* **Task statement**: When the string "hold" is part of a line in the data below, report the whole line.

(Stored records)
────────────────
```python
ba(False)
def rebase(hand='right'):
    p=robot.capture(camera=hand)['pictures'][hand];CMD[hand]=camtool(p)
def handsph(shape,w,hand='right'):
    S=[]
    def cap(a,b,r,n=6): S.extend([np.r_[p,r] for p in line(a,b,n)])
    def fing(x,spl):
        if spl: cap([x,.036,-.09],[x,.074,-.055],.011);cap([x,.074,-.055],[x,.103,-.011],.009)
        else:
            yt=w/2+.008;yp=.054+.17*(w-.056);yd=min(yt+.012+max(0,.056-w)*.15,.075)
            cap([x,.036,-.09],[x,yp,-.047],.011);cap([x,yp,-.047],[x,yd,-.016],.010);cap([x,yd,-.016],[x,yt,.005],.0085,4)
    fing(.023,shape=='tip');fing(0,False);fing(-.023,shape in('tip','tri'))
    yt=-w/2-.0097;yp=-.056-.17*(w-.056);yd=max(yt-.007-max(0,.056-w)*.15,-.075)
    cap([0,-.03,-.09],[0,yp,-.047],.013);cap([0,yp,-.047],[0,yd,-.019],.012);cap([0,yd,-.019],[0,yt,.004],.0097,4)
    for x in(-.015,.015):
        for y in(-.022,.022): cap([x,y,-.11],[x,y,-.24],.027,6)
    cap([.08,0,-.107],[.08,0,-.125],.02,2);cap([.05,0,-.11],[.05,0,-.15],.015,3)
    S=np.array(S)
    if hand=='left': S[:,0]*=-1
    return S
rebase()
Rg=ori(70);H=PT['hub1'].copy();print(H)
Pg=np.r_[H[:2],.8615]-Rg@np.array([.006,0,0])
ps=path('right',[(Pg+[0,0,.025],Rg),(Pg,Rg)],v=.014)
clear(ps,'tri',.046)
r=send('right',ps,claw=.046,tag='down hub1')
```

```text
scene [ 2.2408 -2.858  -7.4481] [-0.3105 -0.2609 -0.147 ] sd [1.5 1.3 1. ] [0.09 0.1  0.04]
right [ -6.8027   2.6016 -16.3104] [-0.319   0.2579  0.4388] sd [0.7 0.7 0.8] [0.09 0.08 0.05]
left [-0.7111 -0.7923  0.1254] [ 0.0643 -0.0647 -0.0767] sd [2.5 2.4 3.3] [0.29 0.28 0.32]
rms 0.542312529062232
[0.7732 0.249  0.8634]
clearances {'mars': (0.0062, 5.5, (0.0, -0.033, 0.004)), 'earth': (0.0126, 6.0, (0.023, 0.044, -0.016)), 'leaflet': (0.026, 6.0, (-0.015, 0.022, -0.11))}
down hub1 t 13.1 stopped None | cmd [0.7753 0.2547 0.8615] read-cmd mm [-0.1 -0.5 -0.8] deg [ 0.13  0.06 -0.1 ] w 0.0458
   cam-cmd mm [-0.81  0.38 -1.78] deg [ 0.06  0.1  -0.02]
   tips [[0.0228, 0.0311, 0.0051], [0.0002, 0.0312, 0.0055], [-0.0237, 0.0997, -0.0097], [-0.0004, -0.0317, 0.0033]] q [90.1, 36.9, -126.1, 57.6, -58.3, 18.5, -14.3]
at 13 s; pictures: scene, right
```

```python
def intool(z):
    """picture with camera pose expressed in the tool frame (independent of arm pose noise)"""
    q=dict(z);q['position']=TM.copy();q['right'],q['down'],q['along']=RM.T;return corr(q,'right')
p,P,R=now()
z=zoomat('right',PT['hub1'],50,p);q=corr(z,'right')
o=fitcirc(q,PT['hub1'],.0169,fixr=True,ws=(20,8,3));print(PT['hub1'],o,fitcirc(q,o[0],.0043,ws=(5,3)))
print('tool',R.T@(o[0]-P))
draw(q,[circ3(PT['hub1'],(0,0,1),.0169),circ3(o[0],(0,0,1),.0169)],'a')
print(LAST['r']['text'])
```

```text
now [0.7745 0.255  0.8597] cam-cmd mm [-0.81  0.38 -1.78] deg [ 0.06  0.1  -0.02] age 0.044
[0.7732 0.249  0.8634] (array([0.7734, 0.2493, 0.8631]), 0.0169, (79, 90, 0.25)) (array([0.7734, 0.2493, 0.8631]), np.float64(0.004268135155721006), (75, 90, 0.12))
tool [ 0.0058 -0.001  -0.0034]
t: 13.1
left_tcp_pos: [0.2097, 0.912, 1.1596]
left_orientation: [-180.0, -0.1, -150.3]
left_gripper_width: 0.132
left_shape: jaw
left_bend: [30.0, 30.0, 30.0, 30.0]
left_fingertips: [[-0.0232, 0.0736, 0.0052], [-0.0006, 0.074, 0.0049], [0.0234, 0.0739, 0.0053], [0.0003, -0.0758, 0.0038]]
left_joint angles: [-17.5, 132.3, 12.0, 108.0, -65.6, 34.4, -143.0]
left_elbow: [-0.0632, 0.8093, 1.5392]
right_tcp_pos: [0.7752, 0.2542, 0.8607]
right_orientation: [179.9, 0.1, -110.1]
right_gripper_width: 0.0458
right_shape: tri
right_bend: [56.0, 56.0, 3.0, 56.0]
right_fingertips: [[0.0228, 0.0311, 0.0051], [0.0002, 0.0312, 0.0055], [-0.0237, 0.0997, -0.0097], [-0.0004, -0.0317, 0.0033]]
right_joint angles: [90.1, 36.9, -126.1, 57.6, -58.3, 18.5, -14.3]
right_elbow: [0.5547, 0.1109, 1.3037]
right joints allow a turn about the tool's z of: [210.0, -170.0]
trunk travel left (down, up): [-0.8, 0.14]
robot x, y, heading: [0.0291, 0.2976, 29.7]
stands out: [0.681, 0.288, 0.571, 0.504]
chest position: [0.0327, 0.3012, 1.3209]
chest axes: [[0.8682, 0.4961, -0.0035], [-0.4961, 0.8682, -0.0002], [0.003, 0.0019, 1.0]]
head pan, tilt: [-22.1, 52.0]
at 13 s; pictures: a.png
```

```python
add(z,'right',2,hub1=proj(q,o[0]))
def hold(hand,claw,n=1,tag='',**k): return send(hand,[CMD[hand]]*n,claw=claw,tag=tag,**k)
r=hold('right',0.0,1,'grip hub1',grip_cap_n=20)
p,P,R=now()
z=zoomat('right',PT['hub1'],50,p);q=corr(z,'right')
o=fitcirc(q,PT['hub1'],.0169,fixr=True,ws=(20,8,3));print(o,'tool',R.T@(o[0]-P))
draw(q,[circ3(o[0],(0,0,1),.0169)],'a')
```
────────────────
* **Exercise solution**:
def hold(hand,claw,n=1,tag='',**k): return send(hand,[CMD[hand]]*n,claw=claw,tag=tag,**k)
r=hold('right',0.0,1,'grip hub1',grip_cap_n=20)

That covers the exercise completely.